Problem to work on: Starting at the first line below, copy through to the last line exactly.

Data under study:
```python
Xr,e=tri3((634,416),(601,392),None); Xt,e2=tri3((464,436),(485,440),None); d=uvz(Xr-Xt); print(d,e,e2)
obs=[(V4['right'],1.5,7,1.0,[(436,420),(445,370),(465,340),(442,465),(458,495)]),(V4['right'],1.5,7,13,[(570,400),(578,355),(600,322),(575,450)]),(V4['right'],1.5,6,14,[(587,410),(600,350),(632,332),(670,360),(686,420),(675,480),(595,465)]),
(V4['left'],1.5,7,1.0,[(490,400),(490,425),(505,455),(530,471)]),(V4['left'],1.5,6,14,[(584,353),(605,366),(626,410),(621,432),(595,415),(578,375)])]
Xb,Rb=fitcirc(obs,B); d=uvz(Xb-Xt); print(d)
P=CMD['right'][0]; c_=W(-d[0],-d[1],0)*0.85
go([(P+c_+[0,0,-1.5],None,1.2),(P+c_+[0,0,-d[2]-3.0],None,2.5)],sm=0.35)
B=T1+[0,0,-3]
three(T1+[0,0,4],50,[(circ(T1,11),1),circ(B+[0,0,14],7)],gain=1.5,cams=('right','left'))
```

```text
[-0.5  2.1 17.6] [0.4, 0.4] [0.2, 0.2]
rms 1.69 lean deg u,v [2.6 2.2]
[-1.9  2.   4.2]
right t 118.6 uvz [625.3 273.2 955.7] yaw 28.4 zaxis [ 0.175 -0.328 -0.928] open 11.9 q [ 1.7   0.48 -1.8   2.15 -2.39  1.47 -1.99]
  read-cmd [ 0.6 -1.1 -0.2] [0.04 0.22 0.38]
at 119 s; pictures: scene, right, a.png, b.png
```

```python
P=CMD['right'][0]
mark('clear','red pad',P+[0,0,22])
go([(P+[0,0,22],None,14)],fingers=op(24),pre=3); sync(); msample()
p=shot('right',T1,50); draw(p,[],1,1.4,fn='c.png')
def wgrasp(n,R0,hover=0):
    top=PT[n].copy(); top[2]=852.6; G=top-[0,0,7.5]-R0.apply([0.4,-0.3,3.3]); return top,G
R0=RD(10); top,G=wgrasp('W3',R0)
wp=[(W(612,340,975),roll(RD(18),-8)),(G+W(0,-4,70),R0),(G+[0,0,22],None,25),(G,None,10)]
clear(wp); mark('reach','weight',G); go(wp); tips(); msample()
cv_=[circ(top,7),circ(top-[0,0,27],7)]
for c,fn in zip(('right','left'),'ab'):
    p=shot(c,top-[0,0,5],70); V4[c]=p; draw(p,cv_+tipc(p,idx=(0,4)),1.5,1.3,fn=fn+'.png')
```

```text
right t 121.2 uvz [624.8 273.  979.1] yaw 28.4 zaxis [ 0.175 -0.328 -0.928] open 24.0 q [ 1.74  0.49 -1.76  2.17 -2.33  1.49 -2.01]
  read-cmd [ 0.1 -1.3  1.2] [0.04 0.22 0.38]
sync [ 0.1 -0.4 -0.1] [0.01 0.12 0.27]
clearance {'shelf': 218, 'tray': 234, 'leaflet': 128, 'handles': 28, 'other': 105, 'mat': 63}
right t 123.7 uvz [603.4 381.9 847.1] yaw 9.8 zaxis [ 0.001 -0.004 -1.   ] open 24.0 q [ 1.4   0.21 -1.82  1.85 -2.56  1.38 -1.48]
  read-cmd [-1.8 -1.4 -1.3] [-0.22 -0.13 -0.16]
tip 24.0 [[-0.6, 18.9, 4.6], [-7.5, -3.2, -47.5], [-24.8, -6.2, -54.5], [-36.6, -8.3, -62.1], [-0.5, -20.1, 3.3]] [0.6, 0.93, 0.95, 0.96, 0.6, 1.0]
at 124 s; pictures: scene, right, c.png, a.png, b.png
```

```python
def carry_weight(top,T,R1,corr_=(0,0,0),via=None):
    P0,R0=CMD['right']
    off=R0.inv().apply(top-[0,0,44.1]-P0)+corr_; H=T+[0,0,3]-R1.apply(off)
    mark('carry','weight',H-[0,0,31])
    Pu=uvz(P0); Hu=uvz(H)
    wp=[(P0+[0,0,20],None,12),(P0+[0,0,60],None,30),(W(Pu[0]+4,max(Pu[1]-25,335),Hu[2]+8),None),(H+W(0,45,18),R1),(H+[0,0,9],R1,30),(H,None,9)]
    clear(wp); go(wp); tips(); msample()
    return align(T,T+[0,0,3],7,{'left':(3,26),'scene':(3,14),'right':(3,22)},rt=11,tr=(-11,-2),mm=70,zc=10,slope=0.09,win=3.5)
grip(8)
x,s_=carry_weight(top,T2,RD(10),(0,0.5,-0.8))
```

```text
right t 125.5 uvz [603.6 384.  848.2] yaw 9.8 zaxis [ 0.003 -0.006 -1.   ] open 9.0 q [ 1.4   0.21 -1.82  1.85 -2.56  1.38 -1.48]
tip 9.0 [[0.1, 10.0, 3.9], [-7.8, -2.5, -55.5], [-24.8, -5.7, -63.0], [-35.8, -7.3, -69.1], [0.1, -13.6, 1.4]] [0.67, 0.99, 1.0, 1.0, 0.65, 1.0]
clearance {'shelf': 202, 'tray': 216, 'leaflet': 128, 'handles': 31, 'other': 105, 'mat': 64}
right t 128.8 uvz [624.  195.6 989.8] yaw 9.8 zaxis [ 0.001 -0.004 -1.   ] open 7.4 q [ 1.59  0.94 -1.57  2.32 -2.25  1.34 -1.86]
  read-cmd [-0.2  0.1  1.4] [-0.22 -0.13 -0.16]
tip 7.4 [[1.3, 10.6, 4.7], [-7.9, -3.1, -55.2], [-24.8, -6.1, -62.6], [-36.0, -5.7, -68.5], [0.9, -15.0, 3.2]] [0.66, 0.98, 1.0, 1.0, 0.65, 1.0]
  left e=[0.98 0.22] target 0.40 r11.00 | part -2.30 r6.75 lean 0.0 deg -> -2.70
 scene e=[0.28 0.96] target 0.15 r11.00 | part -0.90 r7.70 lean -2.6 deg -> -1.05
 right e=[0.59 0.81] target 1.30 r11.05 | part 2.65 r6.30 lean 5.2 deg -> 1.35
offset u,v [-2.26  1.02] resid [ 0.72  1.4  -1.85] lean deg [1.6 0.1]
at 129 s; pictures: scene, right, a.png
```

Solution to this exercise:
```python
Xr,e=tri3((634,416),(601,392),None); Xt,e2=tri3((464,436),(485,440),None); d=uvz(Xr-Xt); print(d,e,e2)
obs=[(V4['right'],1.5,7,1.0,[(436,420),(445,370),(465,340),(442,465),(458,495)]),(V4['right'],1.5,7,13,[(570,400),(578,355),(600,322),(575,450)]),(V4['right'],1.5,6,14,[(587,410),(600,350),(632,332),(670,360),(686,420),(675,480),(595,465)]),
(V4['left'],1.5,7,1.0,[(490,400),(490,425),(505,455),(530,471)]),(V4['left'],1.5,6,14,[(584,353),(605,366),(626,410),(621,432),(595,415),(578,375)])]
Xb,Rb=fitcirc(obs,B); d=uvz(Xb-Xt); print(d)
P=CMD['right'][0]; c_=W(-d[0],-d[1],0)*0.85
go([(P+c_+[0,0,-1.5],None,1.2),(P+c_+[0,0,-d[2]-3.0],None,2.5)],sm=0.35)
B=T1+[0,0,-3]
three(T1+[0,0,4],50,[(circ(T1,11),1),circ(B+[0,0,14],7)],gain=1.5,cams=('right','left'))
```

```text
[-0.5  2.1 17.6] [0.4, 0.4] [0.2, 0.2]
rms 1.69 lean deg u,v [2.6 2.2]
[-1.9  2.   4.2]
right t 118.6 uvz [625.3 273.2 955.7] yaw 28.4 zaxis [ 0.175 -0.328 -0.928] open 11.9 q [ 1.7   0.48 -1.8   2.15 -2.39  1.47 -1.99]
  read-cmd [ 0.6 -1.1 -0.2] [0.04 0.22 0.38]
at 119 s; pictures: scene, right, a.png, b.png
```

```python
P=CMD['right'][0]
mark('clear','red pad',P+[0,0,22])
go([(P+[0,0,22],None,14)],fingers=op(24),pre=3); sync(); msample()
p=shot('right',T1,50); draw(p,[],1,1.4,fn='c.png')
def wgrasp(n,R0,hover=0):
    top=PT[n].copy(); top[2]=852.6; G=top-[0,0,7.5]-R0.apply([0.4,-0.3,3.3]); return top,G
R0=RD(10); top,G=wgrasp('W3',R0)
wp=[(W(612,340,975),roll(RD(18),-8)),(G+W(0,-4,70),R0),(G+[0,0,22],None,25),(G,None,10)]
clear(wp); mark('reach','weight',G); go(wp); tips(); msample()
cv_=[circ(top,7),circ(top-[0,0,27],7)]
for c,fn in zip(('right','left'),'ab'):
    p=shot(c,top-[0,0,5],70); V4[c]=p; draw(p,cv_+tipc(p,idx=(0,4)),1.5,1.3,fn=fn+'.png')
```

```text
right t 121.2 uvz [624.8 273.  979.1] yaw 28.4 zaxis [ 0.175 -0.328 -0.928] open 24.0 q [ 1.74  0.49 -1.76  2.17 -2.33  1.49 -2.01]
  read-cmd [ 0.1 -1.3  1.2] [0.04 0.22 0.38]
sync [ 0.1 -0.4 -0.1] [0.01 0.12 0.27]
clearance {'shelf': 218, 'tray': 234, 'leaflet': 128, 'handles': 28, 'other': 105, 'mat': 63}
right t 123.7 uvz [603.4 381.9 847.1] yaw 9.8 zaxis [ 0.001 -0.004 -1.   ] open 24.0 q [ 1.4   0.21 -1.82  1.85 -2.56  1.38 -1.48]
  read-cmd [-1.8 -1.4 -1.3] [-0.22 -0.13 -0.16]
tip 24.0 [[-0.6, 18.9, 4.6], [-7.5, -3.2, -47.5], [-24.8, -6.2, -54.5], [-36.6, -8.3, -62.1], [-0.5, -20.1, 3.3]] [0.6, 0.93, 0.95, 0.96, 0.6, 1.0]
at 124 s; pictures: scene, right, c.png, a.png, b.png
```

```python
def carry_weight(top,T,R1,corr_=(0,0,0),via=None):
    P0,R0=CMD['right']
    off=R0.inv().apply(top-[0,0,44.1]-P0)+corr_; H=T+[0,0,3]-R1.apply(off)
    mark('carry','weight',H-[0,0,31])
    Pu=uvz(P0); Hu=uvz(H)
    wp=[(P0+[0,0,20],None,12),(P0+[0,0,60],None,30),(W(Pu[0]+4,max(Pu[1]-25,335),Hu[2]+8),None),(H+W(0,45,18),R1),(H+[0,0,9],R1,30),(H,None,9)]
    clear(wp); go(wp); tips(); msample()
    return align(T,T+[0,0,3],7,{'left':(3,26),'scene':(3,14),'right':(3,22)},rt=11,tr=(-11,-2),mm=70,zc=10,slope=0.09,win=3.5)
grip(8)
x,s_=carry_weight(top,T2,RD(10),(0,0.5,-0.8))
```

```text
right t 125.5 uvz [603.6 384.  848.2] yaw 9.8 zaxis [ 0.003 -0.006 -1.   ] open 9.0 q [ 1.4   0.21 -1.82  1.85 -2.56  1.38 -1.48]
tip 9.0 [[0.1, 10.0, 3.9], [-7.8, -2.5, -55.5], [-24.8, -5.7, -63.0], [-35.8, -7.3, -69.1], [0.1, -13.6, 1.4]] [0.67, 0.99, 1.0, 1.0, 0.65, 1.0]
clearance {'shelf': 202, 'tray': 216, 'leaflet': 128, 'handles': 31, 'other': 105, 'mat': 64}
right t 128.8 uvz [624.  195.6 989.8] yaw 9.8 zaxis [ 0.001 -0.004 -1.   ] open 7.4 q [ 1.59  0.94 -1.57  2.32 -2.25  1.34 -1.86]
  read-cmd [-0.2  0.1  1.4] [-0.22 -0.13 -0.16]
tip 7.4 [[1.3, 10.6, 4.7], [-7.9, -3.1, -55.2], [-24.8, -6.1, -62.6], [-36.0, -5.7, -68.5], [0.9, -15.0, 3.2]] [0.66, 0.98, 1.0, 1.0, 0.65, 1.0]
  left e=[0.98 0.22] target 0.40 r11.00 | part -2.30 r6.75 lean 0.0 deg -> -2.70
 scene e=[0.28 0.96] target 0.15 r11.00 | part -0.90 r7.70 lean -2.6 deg -> -1.05
 right e=[0.59 0.81] target 1.30 r11.05 | part 2.65 r6.30 lean 5.2 deg -> 1.35
offset u,v [-2.26  1.02] resid [ 0.72  1.4  -1.85] lean deg [1.6 0.1]
at 129 s; pictures: scene, right, a.png
```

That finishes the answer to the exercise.